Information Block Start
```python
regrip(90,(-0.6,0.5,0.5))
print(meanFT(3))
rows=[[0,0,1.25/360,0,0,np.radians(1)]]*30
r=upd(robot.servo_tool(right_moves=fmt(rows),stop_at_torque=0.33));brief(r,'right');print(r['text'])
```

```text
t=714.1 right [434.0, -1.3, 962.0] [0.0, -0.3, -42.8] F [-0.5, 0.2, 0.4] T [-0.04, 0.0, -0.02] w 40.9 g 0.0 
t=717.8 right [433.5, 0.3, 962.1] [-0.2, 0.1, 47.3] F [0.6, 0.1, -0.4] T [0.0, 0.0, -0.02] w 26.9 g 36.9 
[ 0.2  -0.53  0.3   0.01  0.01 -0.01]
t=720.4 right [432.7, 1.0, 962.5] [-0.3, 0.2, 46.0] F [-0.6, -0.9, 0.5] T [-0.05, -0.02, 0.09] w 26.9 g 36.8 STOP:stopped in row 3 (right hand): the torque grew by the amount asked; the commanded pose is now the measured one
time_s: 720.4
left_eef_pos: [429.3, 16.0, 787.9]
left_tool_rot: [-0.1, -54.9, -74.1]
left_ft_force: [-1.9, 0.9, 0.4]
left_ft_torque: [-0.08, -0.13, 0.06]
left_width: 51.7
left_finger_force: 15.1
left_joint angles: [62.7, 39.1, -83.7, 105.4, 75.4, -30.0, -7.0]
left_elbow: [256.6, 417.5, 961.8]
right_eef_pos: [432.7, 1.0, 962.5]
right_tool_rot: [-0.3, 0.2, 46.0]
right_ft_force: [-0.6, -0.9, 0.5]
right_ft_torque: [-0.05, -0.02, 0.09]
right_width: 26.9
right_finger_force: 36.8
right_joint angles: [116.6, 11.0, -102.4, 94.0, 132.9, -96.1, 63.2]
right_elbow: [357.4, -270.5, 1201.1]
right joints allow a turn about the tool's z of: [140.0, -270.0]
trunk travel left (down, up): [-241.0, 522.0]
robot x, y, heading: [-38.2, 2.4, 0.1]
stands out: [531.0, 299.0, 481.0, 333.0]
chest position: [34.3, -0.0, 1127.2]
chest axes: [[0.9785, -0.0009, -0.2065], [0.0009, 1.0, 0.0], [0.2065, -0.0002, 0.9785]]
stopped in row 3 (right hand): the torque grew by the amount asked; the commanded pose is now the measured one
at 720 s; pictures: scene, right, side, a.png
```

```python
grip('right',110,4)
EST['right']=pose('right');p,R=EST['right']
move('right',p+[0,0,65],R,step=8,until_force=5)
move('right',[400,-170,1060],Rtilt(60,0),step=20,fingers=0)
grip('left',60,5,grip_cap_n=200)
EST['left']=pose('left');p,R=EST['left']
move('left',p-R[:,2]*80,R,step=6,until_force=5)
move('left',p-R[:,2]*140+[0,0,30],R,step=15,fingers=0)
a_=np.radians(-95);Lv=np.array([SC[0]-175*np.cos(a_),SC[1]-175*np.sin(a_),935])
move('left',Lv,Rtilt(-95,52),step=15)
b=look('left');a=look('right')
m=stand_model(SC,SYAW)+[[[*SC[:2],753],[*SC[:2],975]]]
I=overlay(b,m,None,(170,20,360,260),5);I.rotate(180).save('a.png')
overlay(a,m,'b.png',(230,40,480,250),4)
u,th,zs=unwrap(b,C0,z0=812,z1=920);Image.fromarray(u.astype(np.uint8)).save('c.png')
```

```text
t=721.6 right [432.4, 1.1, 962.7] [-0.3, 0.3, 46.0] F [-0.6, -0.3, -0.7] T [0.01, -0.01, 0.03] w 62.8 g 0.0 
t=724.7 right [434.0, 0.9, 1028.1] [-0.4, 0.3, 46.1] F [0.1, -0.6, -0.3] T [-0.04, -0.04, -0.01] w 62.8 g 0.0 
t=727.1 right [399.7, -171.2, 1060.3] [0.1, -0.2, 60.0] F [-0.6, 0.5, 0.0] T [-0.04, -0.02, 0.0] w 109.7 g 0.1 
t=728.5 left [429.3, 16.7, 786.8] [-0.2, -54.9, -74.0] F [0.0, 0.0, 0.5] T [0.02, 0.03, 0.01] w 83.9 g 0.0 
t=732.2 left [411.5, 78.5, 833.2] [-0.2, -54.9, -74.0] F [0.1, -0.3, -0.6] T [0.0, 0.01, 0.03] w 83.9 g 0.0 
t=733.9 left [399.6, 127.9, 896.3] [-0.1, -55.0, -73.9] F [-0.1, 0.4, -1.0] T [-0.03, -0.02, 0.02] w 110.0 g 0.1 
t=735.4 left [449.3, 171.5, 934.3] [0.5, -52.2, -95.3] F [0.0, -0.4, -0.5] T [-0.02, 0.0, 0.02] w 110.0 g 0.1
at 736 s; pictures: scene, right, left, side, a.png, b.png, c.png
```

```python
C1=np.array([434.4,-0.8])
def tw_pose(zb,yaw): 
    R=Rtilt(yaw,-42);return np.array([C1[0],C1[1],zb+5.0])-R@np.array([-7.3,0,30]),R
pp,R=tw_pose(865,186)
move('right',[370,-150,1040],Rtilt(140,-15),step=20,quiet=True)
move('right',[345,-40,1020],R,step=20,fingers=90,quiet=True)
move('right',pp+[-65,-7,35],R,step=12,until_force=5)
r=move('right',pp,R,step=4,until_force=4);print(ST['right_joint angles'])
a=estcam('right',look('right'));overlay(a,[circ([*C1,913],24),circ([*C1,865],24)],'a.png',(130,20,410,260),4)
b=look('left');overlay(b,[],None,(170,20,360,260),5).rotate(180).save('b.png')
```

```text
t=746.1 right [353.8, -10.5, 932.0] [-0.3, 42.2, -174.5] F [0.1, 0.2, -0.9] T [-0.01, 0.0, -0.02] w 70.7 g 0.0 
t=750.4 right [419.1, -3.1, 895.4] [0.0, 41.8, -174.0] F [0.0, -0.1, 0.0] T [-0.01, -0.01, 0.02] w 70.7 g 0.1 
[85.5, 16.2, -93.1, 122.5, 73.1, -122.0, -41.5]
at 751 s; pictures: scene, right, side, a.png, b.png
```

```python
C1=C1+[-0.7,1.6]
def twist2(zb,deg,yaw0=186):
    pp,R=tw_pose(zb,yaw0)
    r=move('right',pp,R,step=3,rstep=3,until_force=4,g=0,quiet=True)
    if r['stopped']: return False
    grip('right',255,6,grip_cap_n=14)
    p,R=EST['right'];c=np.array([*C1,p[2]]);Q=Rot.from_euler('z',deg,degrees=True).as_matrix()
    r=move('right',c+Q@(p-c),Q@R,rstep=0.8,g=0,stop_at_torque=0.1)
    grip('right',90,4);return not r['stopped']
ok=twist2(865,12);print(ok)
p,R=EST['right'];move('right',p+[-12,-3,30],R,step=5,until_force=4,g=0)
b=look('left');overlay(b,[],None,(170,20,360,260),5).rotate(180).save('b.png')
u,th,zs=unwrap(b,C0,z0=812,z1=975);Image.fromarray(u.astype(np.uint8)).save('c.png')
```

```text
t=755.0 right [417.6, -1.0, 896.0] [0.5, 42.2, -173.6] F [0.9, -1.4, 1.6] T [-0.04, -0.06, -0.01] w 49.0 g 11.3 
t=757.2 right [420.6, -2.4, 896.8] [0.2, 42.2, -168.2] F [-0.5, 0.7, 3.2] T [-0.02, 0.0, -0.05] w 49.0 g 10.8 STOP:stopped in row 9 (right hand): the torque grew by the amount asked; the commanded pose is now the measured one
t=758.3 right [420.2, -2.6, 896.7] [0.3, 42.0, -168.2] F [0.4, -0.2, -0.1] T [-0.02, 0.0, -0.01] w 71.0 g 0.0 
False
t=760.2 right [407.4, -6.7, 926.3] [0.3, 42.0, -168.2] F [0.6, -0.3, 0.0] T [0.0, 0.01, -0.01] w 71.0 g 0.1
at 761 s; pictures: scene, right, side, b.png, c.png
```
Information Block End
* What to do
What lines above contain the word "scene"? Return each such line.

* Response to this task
at 720 s; pictures: scene, right, side, a.png
at 736 s; pictures: scene, right, left, side, a.png, b.png, c.png
at 751 s; pictures: scene, right, side, a.png, b.png
at 761 s; pictures: scene, right, side, b.png, c.png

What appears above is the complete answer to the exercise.